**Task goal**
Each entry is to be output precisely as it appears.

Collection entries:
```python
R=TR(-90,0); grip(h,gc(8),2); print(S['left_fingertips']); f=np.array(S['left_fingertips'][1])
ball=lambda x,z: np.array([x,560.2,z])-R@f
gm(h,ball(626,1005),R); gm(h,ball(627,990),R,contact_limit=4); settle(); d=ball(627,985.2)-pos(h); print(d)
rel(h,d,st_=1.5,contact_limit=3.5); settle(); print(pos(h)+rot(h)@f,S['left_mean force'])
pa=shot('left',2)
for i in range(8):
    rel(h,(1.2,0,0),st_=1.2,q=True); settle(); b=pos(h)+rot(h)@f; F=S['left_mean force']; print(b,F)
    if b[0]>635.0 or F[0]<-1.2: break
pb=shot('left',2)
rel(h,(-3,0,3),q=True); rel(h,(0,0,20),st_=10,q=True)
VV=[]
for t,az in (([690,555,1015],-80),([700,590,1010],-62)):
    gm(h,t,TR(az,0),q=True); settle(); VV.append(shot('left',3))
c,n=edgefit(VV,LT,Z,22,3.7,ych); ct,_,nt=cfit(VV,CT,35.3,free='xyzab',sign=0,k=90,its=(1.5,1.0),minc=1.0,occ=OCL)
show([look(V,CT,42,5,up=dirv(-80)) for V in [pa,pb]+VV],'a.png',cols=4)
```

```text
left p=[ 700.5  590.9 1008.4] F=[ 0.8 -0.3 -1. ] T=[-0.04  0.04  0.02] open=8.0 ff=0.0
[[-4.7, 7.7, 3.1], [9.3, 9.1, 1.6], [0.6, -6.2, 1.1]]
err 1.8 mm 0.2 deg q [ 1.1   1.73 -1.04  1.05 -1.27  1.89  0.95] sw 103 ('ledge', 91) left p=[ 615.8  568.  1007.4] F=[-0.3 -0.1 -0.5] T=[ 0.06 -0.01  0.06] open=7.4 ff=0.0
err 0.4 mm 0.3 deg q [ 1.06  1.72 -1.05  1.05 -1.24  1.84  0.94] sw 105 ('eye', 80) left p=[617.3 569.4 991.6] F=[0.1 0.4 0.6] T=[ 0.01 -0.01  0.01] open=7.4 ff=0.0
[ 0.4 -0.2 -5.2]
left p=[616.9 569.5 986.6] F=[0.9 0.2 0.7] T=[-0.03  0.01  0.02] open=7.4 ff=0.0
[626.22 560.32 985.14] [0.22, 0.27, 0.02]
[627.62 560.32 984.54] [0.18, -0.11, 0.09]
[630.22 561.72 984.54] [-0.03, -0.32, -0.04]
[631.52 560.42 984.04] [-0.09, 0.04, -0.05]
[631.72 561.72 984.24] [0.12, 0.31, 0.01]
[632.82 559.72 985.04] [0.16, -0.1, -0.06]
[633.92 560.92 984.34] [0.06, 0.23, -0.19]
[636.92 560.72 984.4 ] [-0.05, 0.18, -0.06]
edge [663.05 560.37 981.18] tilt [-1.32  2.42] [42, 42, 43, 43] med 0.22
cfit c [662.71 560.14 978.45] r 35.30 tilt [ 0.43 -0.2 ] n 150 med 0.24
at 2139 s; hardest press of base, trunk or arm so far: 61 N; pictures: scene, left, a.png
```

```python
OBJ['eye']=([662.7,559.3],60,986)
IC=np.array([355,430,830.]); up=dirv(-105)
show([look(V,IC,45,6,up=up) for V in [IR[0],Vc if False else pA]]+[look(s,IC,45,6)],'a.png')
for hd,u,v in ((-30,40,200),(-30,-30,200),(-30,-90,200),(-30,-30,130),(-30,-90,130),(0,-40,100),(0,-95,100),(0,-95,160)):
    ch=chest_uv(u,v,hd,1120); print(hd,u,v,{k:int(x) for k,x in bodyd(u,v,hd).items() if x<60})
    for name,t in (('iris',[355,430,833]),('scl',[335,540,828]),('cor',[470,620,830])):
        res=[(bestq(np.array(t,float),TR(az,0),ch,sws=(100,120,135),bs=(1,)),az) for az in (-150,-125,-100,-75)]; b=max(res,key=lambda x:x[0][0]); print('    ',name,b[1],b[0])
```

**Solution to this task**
```python
R=TR(-90,0); grip(h,gc(8),2); print(S['left_fingertips']); f=np.array(S['left_fingertips'][1])
ball=lambda x,z: np.array([x,560.2,z])-R@f
gm(h,ball(626,1005),R); gm(h,ball(627,990),R,contact_limit=4); settle(); d=ball(627,985.2)-pos(h); print(d)
rel(h,d,st_=1.5,contact_limit=3.5); settle(); print(pos(h)+rot(h)@f,S['left_mean force'])
pa=shot('left',2)
for i in range(8):
    rel(h,(1.2,0,0),st_=1.2,q=True); settle(); b=pos(h)+rot(h)@f; F=S['left_mean force']; print(b,F)
    if b[0]>635.0 or F[0]<-1.2: break
pb=shot('left',2)
rel(h,(-3,0,3),q=True); rel(h,(0,0,20),st_=10,q=True)
VV=[]
for t,az in (([690,555,1015],-80),([700,590,1010],-62)):
    gm(h,t,TR(az,0),q=True); settle(); VV.append(shot('left',3))
c,n=edgefit(VV,LT,Z,22,3.7,ych); ct,_,nt=cfit(VV,CT,35.3,free='xyzab',sign=0,k=90,its=(1.5,1.0),minc=1.0,occ=OCL)
show([look(V,CT,42,5,up=dirv(-80)) for V in [pa,pb]+VV],'a.png',cols=4)
```

```text
left p=[ 700.5  590.9 1008.4] F=[ 0.8 -0.3 -1. ] T=[-0.04  0.04  0.02] open=8.0 ff=0.0
[[-4.7, 7.7, 3.1], [9.3, 9.1, 1.6], [0.6, -6.2, 1.1]]
err 1.8 mm 0.2 deg q [ 1.1   1.73 -1.04  1.05 -1.27  1.89  0.95] sw 103 ('ledge', 91) left p=[ 615.8  568.  1007.4] F=[-0.3 -0.1 -0.5] T=[ 0.06 -0.01  0.06] open=7.4 ff=0.0
err 0.4 mm 0.3 deg q [ 1.06  1.72 -1.05  1.05 -1.24  1.84  0.94] sw 105 ('eye', 80) left p=[617.3 569.4 991.6] F=[0.1 0.4 0.6] T=[ 0.01 -0.01  0.01] open=7.4 ff=0.0
[ 0.4 -0.2 -5.2]
left p=[616.9 569.5 986.6] F=[0.9 0.2 0.7] T=[-0.03  0.01  0.02] open=7.4 ff=0.0
[626.22 560.32 985.14] [0.22, 0.27, 0.02]
[627.62 560.32 984.54] [0.18, -0.11, 0.09]
[630.22 561.72 984.54] [-0.03, -0.32, -0.04]
[631.52 560.42 984.04] [-0.09, 0.04, -0.05]
[631.72 561.72 984.24] [0.12, 0.31, 0.01]
[632.82 559.72 985.04] [0.16, -0.1, -0.06]
[633.92 560.92 984.34] [0.06, 0.23, -0.19]
[636.92 560.72 984.4 ] [-0.05, 0.18, -0.06]
edge [663.05 560.37 981.18] tilt [-1.32  2.42] [42, 42, 43, 43] med 0.22
cfit c [662.71 560.14 978.45] r 35.30 tilt [ 0.43 -0.2 ] n 150 med 0.24
at 2139 s; hardest press of base, trunk or arm so far: 61 N; pictures: scene, left, a.png
```

```python
OBJ['eye']=([662.7,559.3],60,986)
IC=np.array([355,430,830.]); up=dirv(-105)
show([look(V,IC,45,6,up=up) for V in [IR[0],Vc if False else pA]]+[look(s,IC,45,6)],'a.png')
for hd,u,v in ((-30,40,200),(-30,-30,200),(-30,-90,200),(-30,-30,130),(-30,-90,130),(0,-40,100),(0,-95,100),(0,-95,160)):
    ch=chest_uv(u,v,hd,1120); print(hd,u,v,{k:int(x) for k,x in bodyd(u,v,hd).items() if x<60})
    for name,t in (('iris',[355,430,833]),('scl',[335,540,828]),('cor',[470,620,830])):
        res=[(bestq(np.array(t,float),TR(az,0),ch,sws=(100,120,135),bs=(1,)),az) for az in (-150,-125,-100,-75)]; b=max(res,key=lambda x:x[0][0]); print('    ',name,b[1],b[0])
```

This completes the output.